Sunday, February 7, 2010

After the Snow

Welcome to Practically Christian, a blog reflecting on the presence of Christ in daily life. Some of us are 'practical Christian' looking for the ways we can make a different. Some of us are 'praciting' to be Christian looking for ways we can invest our daily lives with gratitude, awareness of love, faithful decisions, and community. Some of us consider ourselves to be not yet Christian and wondering how we walk that path. Practically Christian opens ways to learn, to deepen, and to engage the presence of the living Christ among us where ever we are on our journey. The conversation centers on the community of St. John's Episcopal Church and Parish Day School in Maryland.

Today is Sunday and the day after the snow. The shape of our day will be different from what we had planned. Many will find ourselves digging out of our driveways and unable to attend worship, see friends, or attend gatherings. The distance of our travel is likely to be limited to the distance we can walk. The busyness of our usual itineary is replaced by a few essential activities close to home.

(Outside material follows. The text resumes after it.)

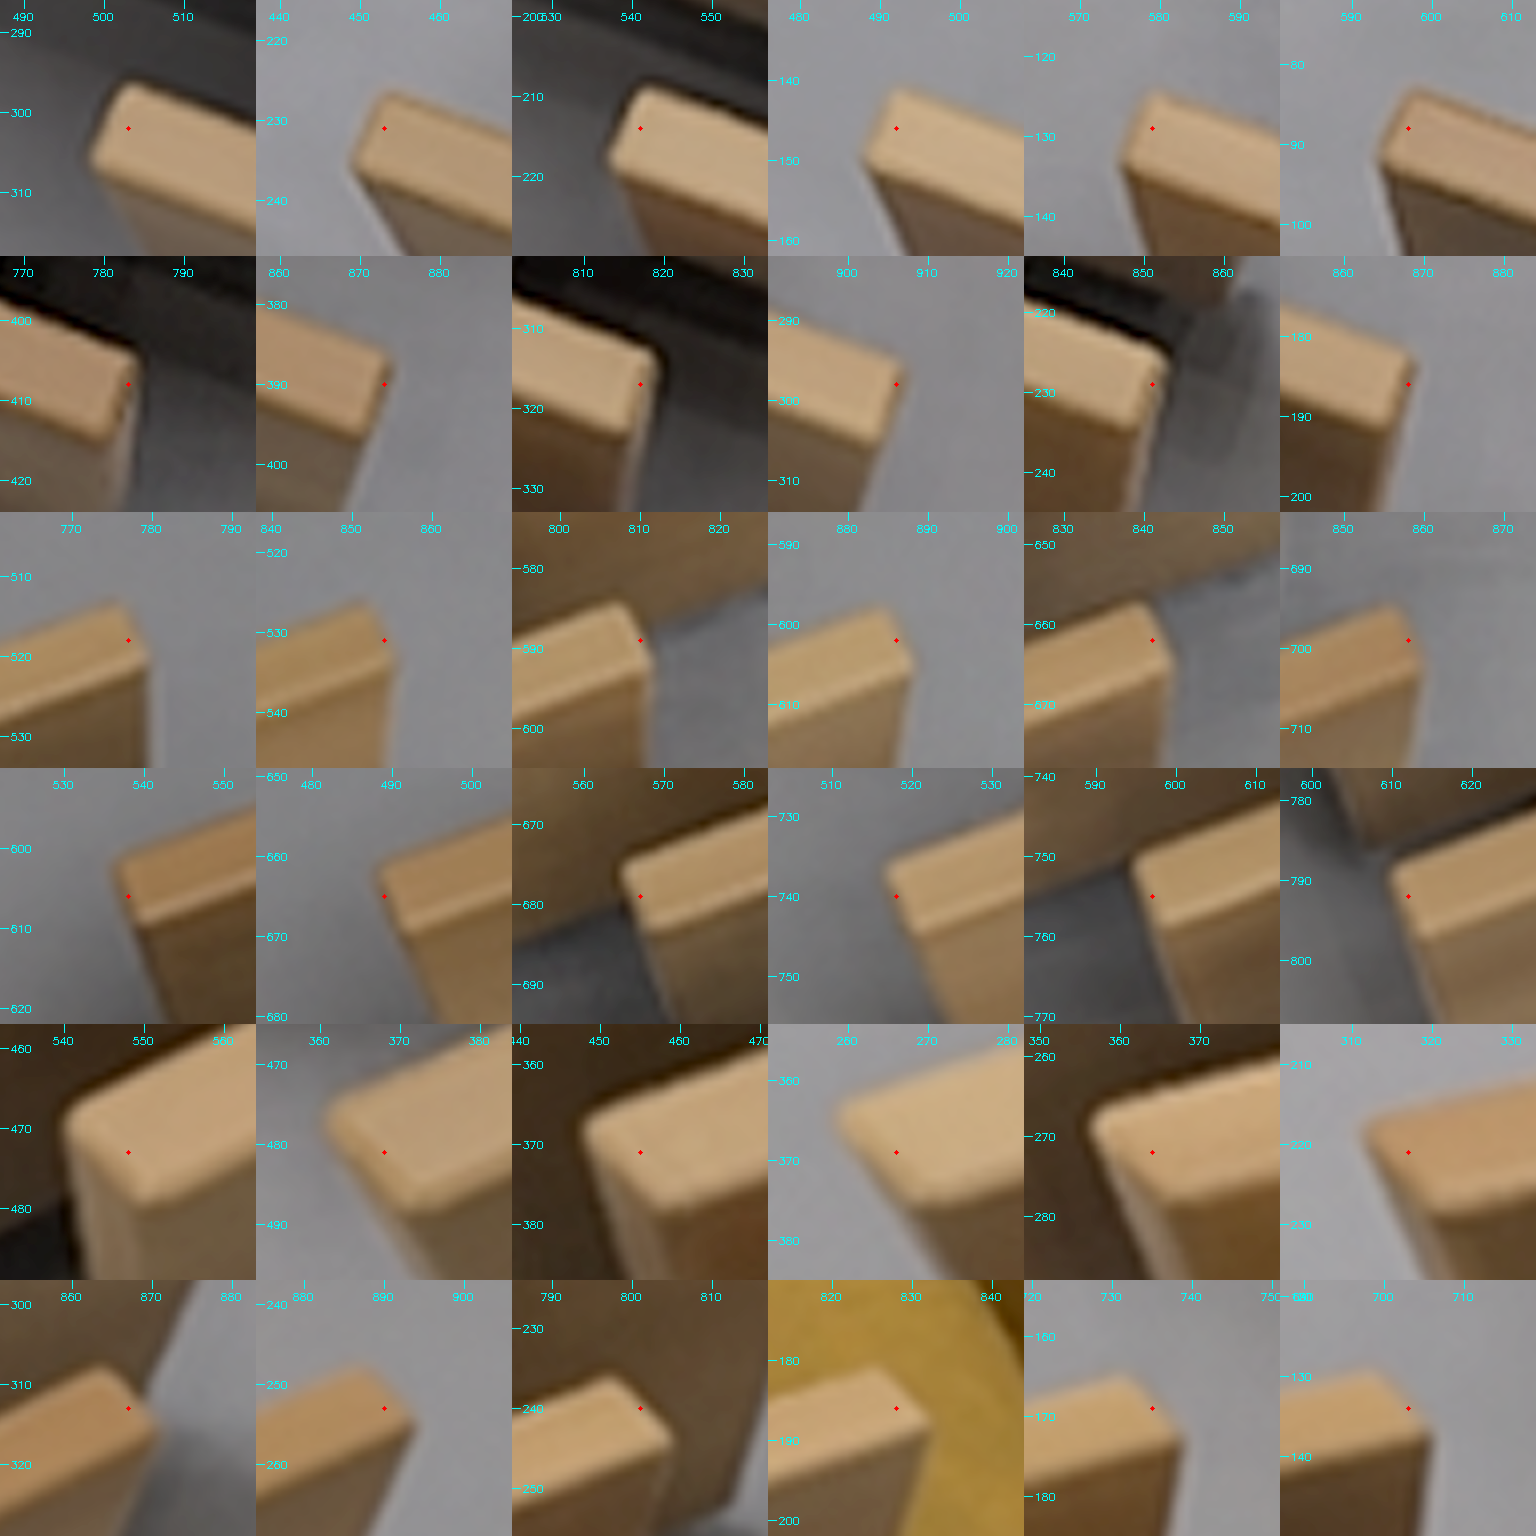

Today is a day to practice Sabbath. The Biblical concept of a week is six days of work and one day to contemplate God. In 2010 the day after the snow, contemplate God. Contemplating God is worship at home. Try using the guidance offered on http://www.stjohnsec.org/. Contemplating God is gratitude flowing when we embrace the beauty of creation. Contemplating God is feeling our bodies as we shovel snow, breathing deep, stretching to the warmth of muscles and awaking to the crispness of the air. Contemplating God is looking at the stillness of the earth and the engery of the sun glistening around us. Contemplating God is taking a walk holding the hand of someone you love. Today is a day to practice Sabbath.